As armadilhas da fama
Até que ingressasse no curso da EAD (Escola de Artes Dramáticas, da USP), o ator Marcos Damigo não sabia que acabaria trocando o diploma de agronomia pelo DRT. “Apesar de saber que em termos práticos seria uma loucura, fiz exatamente isso.” Marcos, que já protagonizou uma novela no SBT e até pouco tempo interpretava um professor de teatro no seriado Sandy & Júnior, da Globo, nunca acreditou que ser ator fosse fácil, assim como não acredita no talento inato - “talvez isso que as pessoas chamam de talento seja a sensibilidade do artista”, ressalva - e conta, sim, com o trabalho, o estudo e o esforço. Aliás, muito esforço. “Há épocas em que eu estou super bem de grana e há épocas em que nem tanto.”
Marcos se lembra de que um dos períodos mais difíceis da carreira foi no ano de 1997. Coincidentemente ou não, período em que mais se envolveu com o teatro. “Eu estava no terceiro ano do curso e me aplicava muito”, recorda-se. “Eu montei dois espetáculos na EAD e os dois foram lindos. Só que foi o meu ano de maior dureza.” Ele explica que tais incidentes costumam acontecer na vida de um ator. “Isso cria uma condição de eterno suspense para o ator. Às vezes, você pode estar envolvido num trabalho maravilhoso, sendo super reconhecido pela crítica, aceito pelo público, mas não consegue pagar o aluguel. Nem sempre o reconhecimento artístico vem junto com o financeiro”, explica. O ator, que interpreta o personagem Tim no espetáculo Suburbia, confessa que sua vida muda muito quando está fazendo TV. “Além do incremento no aspecto financeiro, é preciso ser muito tranqüilo para continuar sendo o tipo de ator que acho que vale a pena. Eu vivi a fama em Fascinação, de uma maneira muito tímida, mas já deu para saber o quanto o ego pode ser traiçoeiro.” Por outro lado, desde que deixou o elenco de Sandy & Junior, Marcos conta que teve de voltar a se defrontar com questões relacionadas à mera sobrevivência. Assim como qualquer mortal.


A evidência do ator
Andar com as próprias pernas sem deixar subir à cabeça


Em 1982, sob o comando de Antunes Filho, o Sesc/SP criou o CPT - Centro de Pesquisa Teatral. Um núcleo que vem, desde então, promovendo a continuidade de pesquisas estéticas no teatro e ainda atividades no campo da formação de atores, de técnicos e de outros criadores cênicos.

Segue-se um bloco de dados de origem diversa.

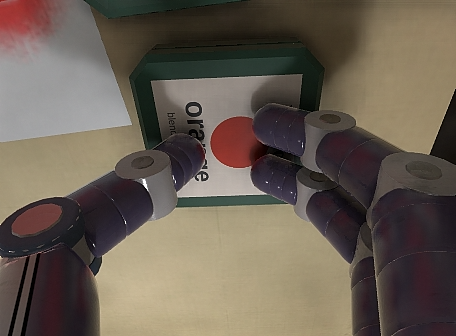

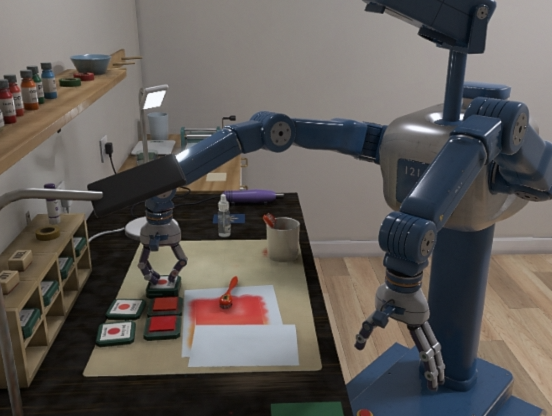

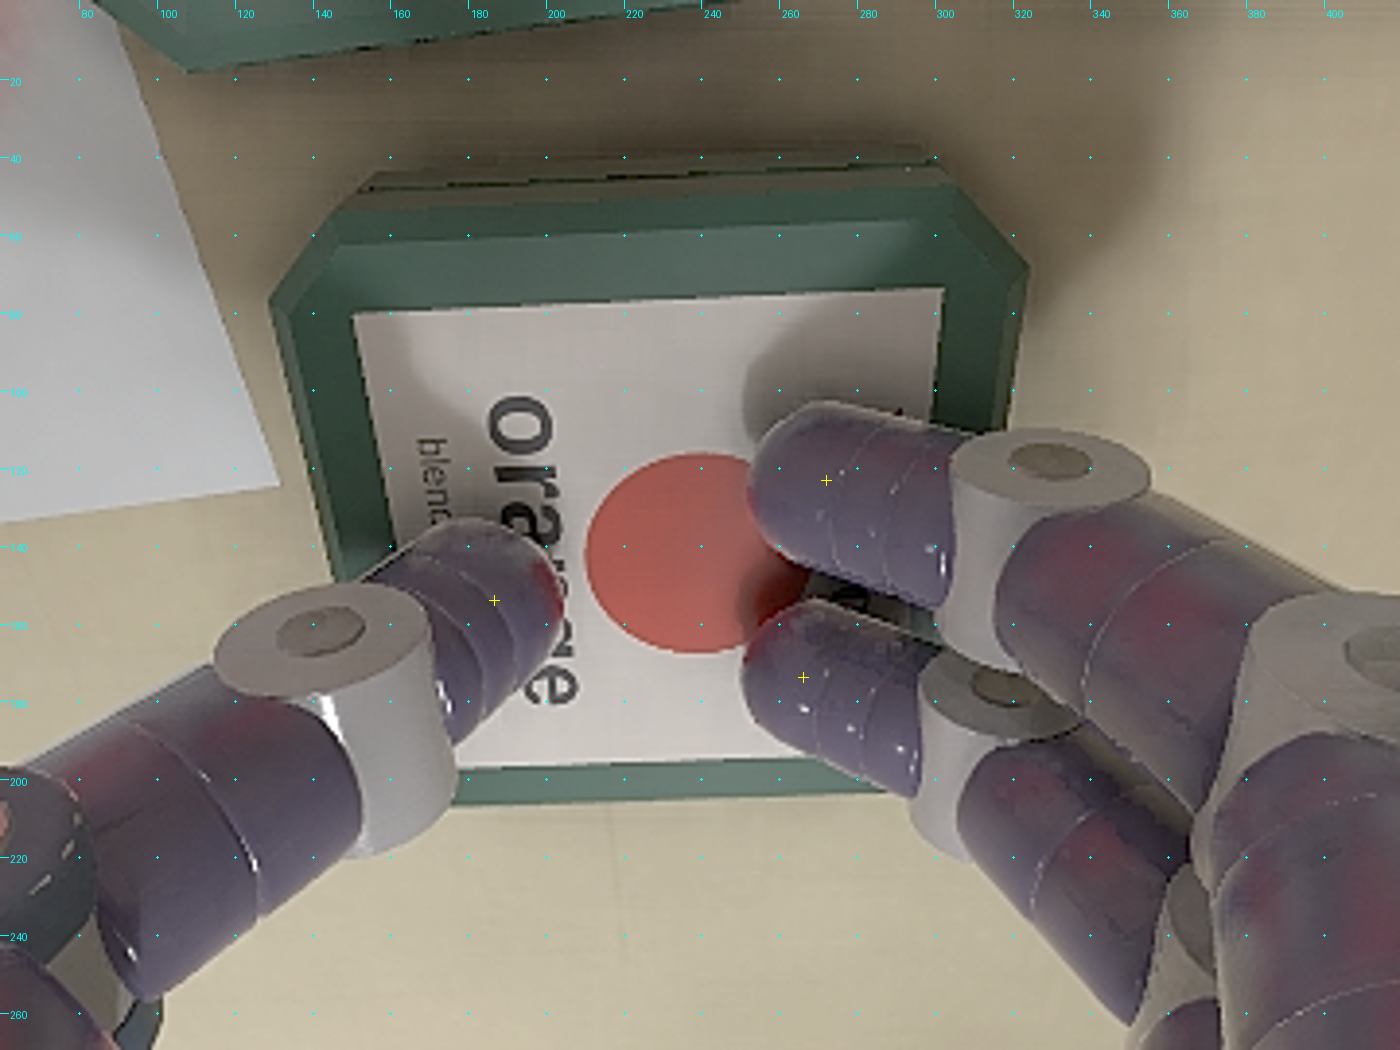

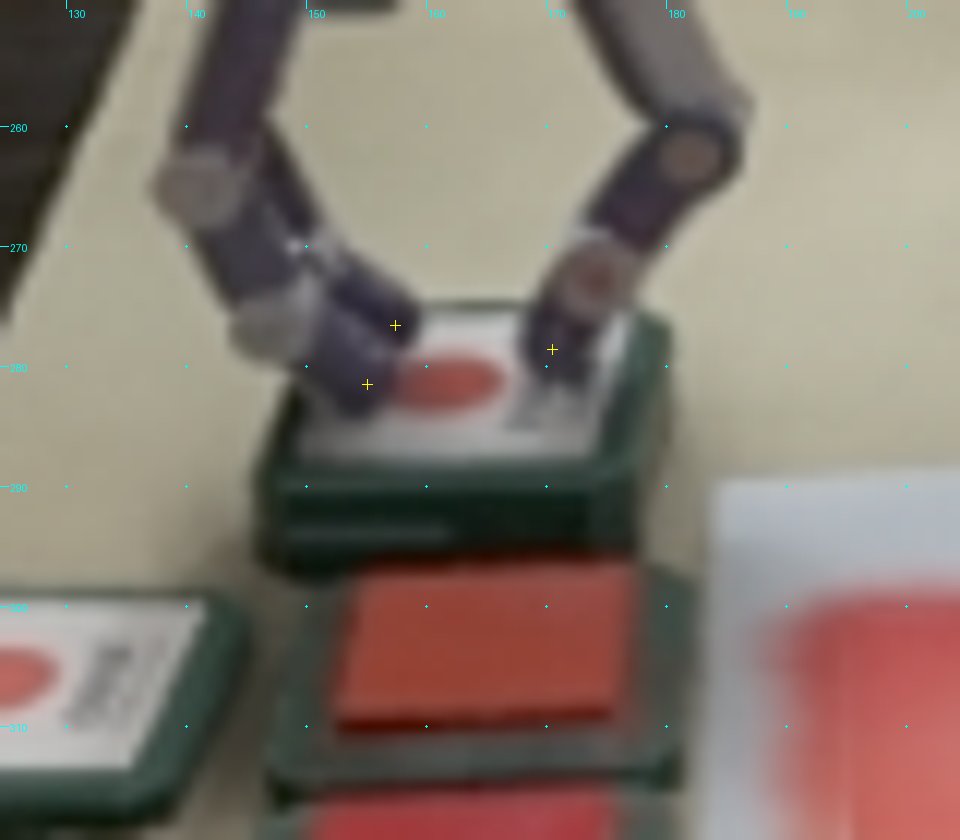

Centenas de jovens atores já estagiaram no CPT, aprendendo novas técnicas interpretativas, contribuindo para a pesquisa de meios que resultaram num novo método para o ator. O mais recente projeto de pesquisa teatral realizado pelo CPT resultou na série de esquetes/espetáculos que recebeu o apropriado nome de Prét-à-Porter (foto).
Nessa nova proposta, cada ator ganha, desde a composição das cenas até a interpretação, o status de principal gestor de seu trabalho.
Atualmente, já em sua quarta edição, o Prét-à-Porter consolidou um novo estilo de criação e, consequentemente, uma nova visão do público para o ator.
Segundo Antunes, a relação platéia e artista caminha para um futuro em que haverá reavaliação do papel do observador e do observado. “O Prêt-à-Porter é a emancipação do ator”, sintetiza.